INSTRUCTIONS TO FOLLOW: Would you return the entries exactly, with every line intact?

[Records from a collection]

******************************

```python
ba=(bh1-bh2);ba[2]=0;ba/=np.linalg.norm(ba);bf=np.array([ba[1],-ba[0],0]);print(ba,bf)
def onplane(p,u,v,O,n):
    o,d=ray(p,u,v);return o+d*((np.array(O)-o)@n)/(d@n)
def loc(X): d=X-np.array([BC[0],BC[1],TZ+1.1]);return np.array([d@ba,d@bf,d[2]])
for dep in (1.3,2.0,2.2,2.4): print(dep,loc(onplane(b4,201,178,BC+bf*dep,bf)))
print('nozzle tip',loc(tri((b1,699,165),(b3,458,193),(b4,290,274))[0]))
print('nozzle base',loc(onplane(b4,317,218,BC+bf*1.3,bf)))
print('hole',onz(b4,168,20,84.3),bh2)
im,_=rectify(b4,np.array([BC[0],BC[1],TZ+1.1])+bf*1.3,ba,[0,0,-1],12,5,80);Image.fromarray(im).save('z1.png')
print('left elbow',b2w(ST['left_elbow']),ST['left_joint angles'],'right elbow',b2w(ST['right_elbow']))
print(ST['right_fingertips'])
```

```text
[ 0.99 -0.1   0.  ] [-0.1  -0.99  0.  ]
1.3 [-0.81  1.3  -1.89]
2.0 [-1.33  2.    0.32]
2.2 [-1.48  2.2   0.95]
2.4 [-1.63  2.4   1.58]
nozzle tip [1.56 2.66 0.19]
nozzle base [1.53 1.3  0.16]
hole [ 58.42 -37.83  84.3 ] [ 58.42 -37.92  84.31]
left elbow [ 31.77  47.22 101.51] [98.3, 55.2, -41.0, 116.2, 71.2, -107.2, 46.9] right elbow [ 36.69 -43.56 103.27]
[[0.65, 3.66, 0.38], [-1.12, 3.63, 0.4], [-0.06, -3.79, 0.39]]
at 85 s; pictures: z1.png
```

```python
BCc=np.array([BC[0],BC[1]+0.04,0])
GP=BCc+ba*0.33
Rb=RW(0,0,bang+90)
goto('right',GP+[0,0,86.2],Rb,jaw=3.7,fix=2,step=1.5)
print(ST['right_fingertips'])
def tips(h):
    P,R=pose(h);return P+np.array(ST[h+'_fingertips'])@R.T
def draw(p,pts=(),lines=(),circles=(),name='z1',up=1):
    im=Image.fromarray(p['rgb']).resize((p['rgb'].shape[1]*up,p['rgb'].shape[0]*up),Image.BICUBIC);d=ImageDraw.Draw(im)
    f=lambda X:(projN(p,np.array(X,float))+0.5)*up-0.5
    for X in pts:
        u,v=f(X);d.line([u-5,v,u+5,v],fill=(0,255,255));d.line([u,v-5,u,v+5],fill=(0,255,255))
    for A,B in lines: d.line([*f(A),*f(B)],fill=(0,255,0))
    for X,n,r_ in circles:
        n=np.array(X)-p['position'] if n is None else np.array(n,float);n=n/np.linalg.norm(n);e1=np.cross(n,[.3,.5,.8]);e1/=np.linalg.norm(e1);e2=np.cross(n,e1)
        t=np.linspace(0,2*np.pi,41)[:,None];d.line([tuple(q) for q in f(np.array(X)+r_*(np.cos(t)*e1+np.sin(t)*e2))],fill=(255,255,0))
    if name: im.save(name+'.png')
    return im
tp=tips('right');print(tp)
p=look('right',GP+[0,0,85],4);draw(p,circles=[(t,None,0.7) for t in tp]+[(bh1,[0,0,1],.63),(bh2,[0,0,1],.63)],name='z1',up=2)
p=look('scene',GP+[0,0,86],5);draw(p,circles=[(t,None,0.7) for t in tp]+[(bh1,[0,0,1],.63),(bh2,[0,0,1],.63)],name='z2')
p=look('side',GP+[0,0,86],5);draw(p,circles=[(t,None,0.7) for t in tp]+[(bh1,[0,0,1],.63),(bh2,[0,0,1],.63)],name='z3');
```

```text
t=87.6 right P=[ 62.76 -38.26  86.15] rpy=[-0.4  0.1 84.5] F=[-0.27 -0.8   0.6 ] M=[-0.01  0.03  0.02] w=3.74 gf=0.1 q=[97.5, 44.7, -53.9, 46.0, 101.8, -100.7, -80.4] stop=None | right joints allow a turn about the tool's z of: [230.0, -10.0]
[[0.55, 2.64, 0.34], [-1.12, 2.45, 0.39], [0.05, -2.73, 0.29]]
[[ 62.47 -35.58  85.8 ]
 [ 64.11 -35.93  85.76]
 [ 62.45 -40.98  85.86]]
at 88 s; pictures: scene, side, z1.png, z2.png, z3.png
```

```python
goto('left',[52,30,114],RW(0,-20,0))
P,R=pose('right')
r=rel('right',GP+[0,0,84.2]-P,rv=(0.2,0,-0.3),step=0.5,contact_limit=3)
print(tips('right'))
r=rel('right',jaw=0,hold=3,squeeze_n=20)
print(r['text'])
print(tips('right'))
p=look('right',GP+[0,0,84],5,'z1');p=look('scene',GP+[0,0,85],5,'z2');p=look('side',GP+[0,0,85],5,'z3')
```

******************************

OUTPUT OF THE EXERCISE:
```python
ba=(bh1-bh2);ba[2]=0;ba/=np.linalg.norm(ba);bf=np.array([ba[1],-ba[0],0]);print(ba,bf)
def onplane(p,u,v,O,n):
    o,d=ray(p,u,v);return o+d*((np.array(O)-o)@n)/(d@n)
def loc(X): d=X-np.array([BC[0],BC[1],TZ+1.1]);return np.array([d@ba,d@bf,d[2]])
for dep in (1.3,2.0,2.2,2.4): print(dep,loc(onplane(b4,201,178,BC+bf*dep,bf)))
print('nozzle tip',loc(tri((b1,699,165),(b3,458,193),(b4,290,274))[0]))
print('nozzle base',loc(onplane(b4,317,218,BC+bf*1.3,bf)))
print('hole',onz(b4,168,20,84.3),bh2)
im,_=rectify(b4,np.array([BC[0],BC[1],TZ+1.1])+bf*1.3,ba,[0,0,-1],12,5,80);Image.fromarray(im).save('z1.png')
print('left elbow',b2w(ST['left_elbow']),ST['left_joint angles'],'right elbow',b2w(ST['right_elbow']))
print(ST['right_fingertips'])
```

```text
[ 0.99 -0.1   0.  ] [-0.1  -0.99  0.  ]
1.3 [-0.81  1.3  -1.89]
2.0 [-1.33  2.    0.32]
2.2 [-1.48  2.2   0.95]
2.4 [-1.63  2.4   1.58]
nozzle tip [1.56 2.66 0.19]
nozzle base [1.53 1.3  0.16]
hole [ 58.42 -37.83  84.3 ] [ 58.42 -37.92  84.31]
left elbow [ 31.77  47.22 101.51] [98.3, 55.2, -41.0, 116.2, 71.2, -107.2, 46.9] right elbow [ 36.69 -43.56 103.27]
[[0.65, 3.66, 0.38], [-1.12, 3.63, 0.4], [-0.06, -3.79, 0.39]]
at 85 s; pictures: z1.png
```

```python
BCc=np.array([BC[0],BC[1]+0.04,0])
GP=BCc+ba*0.33
Rb=RW(0,0,bang+90)
goto('right',GP+[0,0,86.2],Rb,jaw=3.7,fix=2,step=1.5)
print(ST['right_fingertips'])
def tips(h):
    P,R=pose(h);return P+np.array(ST[h+'_fingertips'])@R.T
def draw(p,pts=(),lines=(),circles=(),name='z1',up=1):
    im=Image.fromarray(p['rgb']).resize((p['rgb'].shape[1]*up,p['rgb'].shape[0]*up),Image.BICUBIC);d=ImageDraw.Draw(im)
    f=lambda X:(projN(p,np.array(X,float))+0.5)*up-0.5
    for X in pts:
        u,v=f(X);d.line([u-5,v,u+5,v],fill=(0,255,255));d.line([u,v-5,u,v+5],fill=(0,255,255))
    for A,B in lines: d.line([*f(A),*f(B)],fill=(0,255,0))
    for X,n,r_ in circles:
        n=np.array(X)-p['position'] if n is None else np.array(n,float);n=n/np.linalg.norm(n);e1=np.cross(n,[.3,.5,.8]);e1/=np.linalg.norm(e1);e2=np.cross(n,e1)
        t=np.linspace(0,2*np.pi,41)[:,None];d.line([tuple(q) for q in f(np.array(X)+r_*(np.cos(t)*e1+np.sin(t)*e2))],fill=(255,255,0))
    if name: im.save(name+'.png')
    return im
tp=tips('right');print(tp)
p=look('right',GP+[0,0,85],4);draw(p,circles=[(t,None,0.7) for t in tp]+[(bh1,[0,0,1],.63),(bh2,[0,0,1],.63)],name='z1',up=2)
p=look('scene',GP+[0,0,86],5);draw(p,circles=[(t,None,0.7) for t in tp]+[(bh1,[0,0,1],.63),(bh2,[0,0,1],.63)],name='z2')
p=look('side',GP+[0,0,86],5);draw(p,circles=[(t,None,0.7) for t in tp]+[(bh1,[0,0,1],.63),(bh2,[0,0,1],.63)],name='z3');
```

```text
t=87.6 right P=[ 62.76 -38.26  86.15] rpy=[-0.4  0.1 84.5] F=[-0.27 -0.8   0.6 ] M=[-0.01  0.03  0.02] w=3.74 gf=0.1 q=[97.5, 44.7, -53.9, 46.0, 101.8, -100.7, -80.4] stop=None | right joints allow a turn about the tool's z of: [230.0, -10.0]
[[0.55, 2.64, 0.34], [-1.12, 2.45, 0.39], [0.05, -2.73, 0.29]]
[[ 62.47 -35.58  85.8 ]
 [ 64.11 -35.93  85.76]
 [ 62.45 -40.98  85.86]]
at 88 s; pictures: scene, side, z1.png, z2.png, z3.png
```

```python
goto('left',[52,30,114],RW(0,-20,0))
P,R=pose('right')
r=rel('right',GP+[0,0,84.2]-P,rv=(0.2,0,-0.3),step=0.5,contact_limit=3)
print(tips('right'))
r=rel('right',jaw=0,hold=3,squeeze_n=20)
print(r['text'])
print(tips('right'))
p=look('right',GP+[0,0,84],5,'z1');p=look('scene',GP+[0,0,85],5,'z2');p=look('side',GP+[0,0,85],5,'z3')
```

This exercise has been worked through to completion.